Fiscal Focus – A cura di Antonio Gigliotti
Per le cessioni di immobili o di aziende, nonché per la costituzione e il trasferimento di diritti reali su di essi, ai fini IRPEF, IRES ed IRAP, l’esistenza di un maggior valore non può più essere presunta soltanto sulla base del valore anche se dichiarato o accertato ai fini dell’imposta di registro ovvero delle imposte ipocatastali.
E’ quanto prevede il Decreto crescita e internalizzazione (art. 5, co. 3, D.lgs.147/2015), che con norma di interpretazione autentica ha risolto una questione assai dibattuta in dottrina e giurisprudenza.
La questione – La corte di Cassazione più volte si era espressa sulla questione, ritenendo legittima la rettifica della plusvalenza da cessione di azienda in base al maggior valore dichiarato ai fini dell’imposta di registro. Era onere del contribuente dare prova contraria.

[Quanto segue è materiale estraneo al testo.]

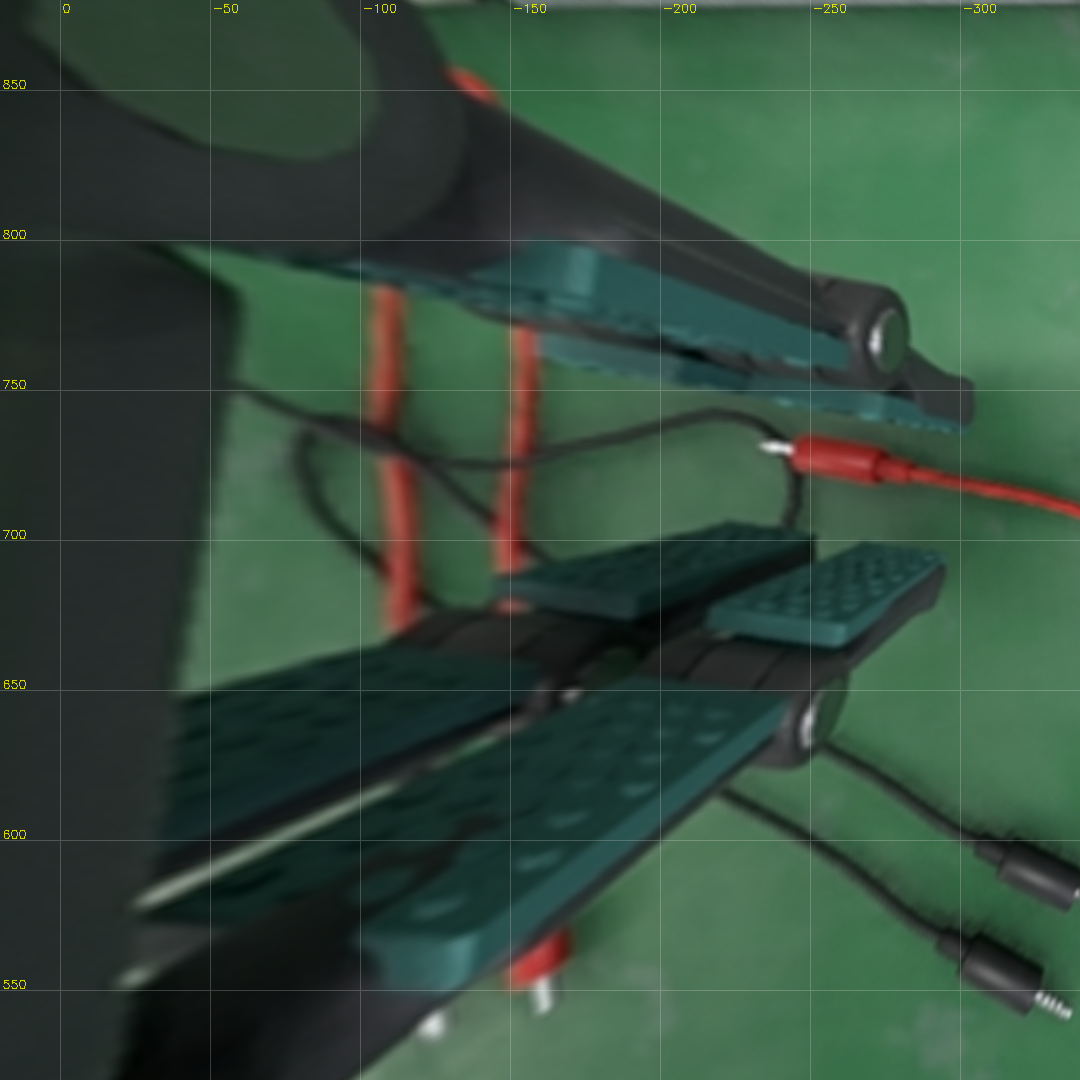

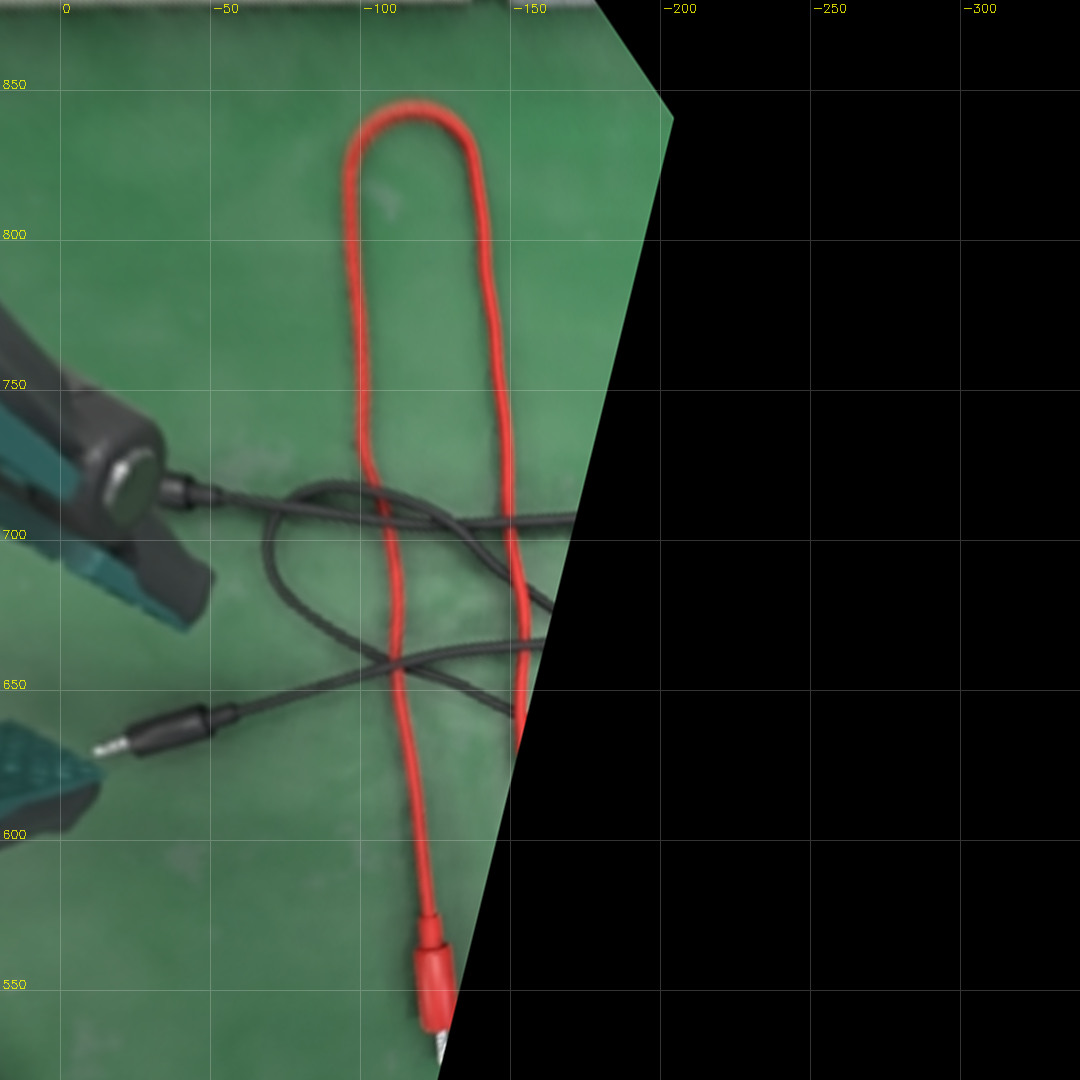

Nell’esprimerne tale posizione né la giurisprudenza né l’Amministrazione Finanziaria tenevano conto dei diversi metodi di calcolo della base imponibile ai fini delle imposte dirette e ai fini dell’imposta di registro. Mentre ai fini delle imposte dirette ciò che conta è il corrispettivo stabilito dalle parti, ai fini dell’imposta di registro si fa riferimento al valore venale in comune commercio. Il primo un dato certo risultante dalle disposizioni negoziali, l’altro invece un dato presuntivo che si base sulla individuazione del prezzo che sarebbe stato applicato in normali condizioni di mercato. Che quest’ultimo sia un dato discrezionale non v’è dubbio. Ecco allora che i due parametri non possono essere messi a confronto: si tratterebbe di misurare due fattispecie diverse con gli stessi criteri.
I valori OMI e l’accertamento ai fini dell’imposta di registro – A complicare la situazione, la definizione del valore venale in comune commercio, che originariamente avveniva da parte dell’Amministrazione Finanziaria facendo riferimento esclusivo ai valori OMI (Osservatorio del Mercato immobiliare). Per fortuna la Cassazione ha rotto il collegamento diretto tra dati OMI e valore venale in comune commercio.
Interpretazione poi adottata dall’Amministrazione Finanziaria nella C.M. 18/E/2010, laddove l’Agenzia, recependo modifiche normative risalenti al 2008, ha riconosciuto che lo scostamento dei corrispettivi dichiarati per le cessioni di beni immobili rispetto al valore normale (valore OMI) rappresenta un elemento presuntivo semplice, e indirizzando gli uffici, con riferimento alle controversie pendenti, a valutare se le motivazioni degli accertamenti impugnati si dimostrino comunque adeguate o se, invece, si rivelino insufficienti così da richiedere l’abbandono del contenzioso in corso.
In altri termini, il solo discostamento del corrispettivo dai valori OMI non era stato ritenuto sufficiente per l’accertamento, ritenendo necessari anche ulteriori elementi presuntivi idonei ad integrare la prova della pretesa (quali, a titolo meramente esemplificativo, il valore del mutuo qualora di importo superiore a quello della compravendita, i prezzi che emergono dagli accertamenti effettuati con la ricostruzione dei ricavi sulla base delle risultanze delle indagini finanziarie, i prezzi che emergono da precedenti atti di compravendita del medesimo immobile). Questa interpretazione viene ora promossa a legge ad opera del Decreto crescita e internalizzazione.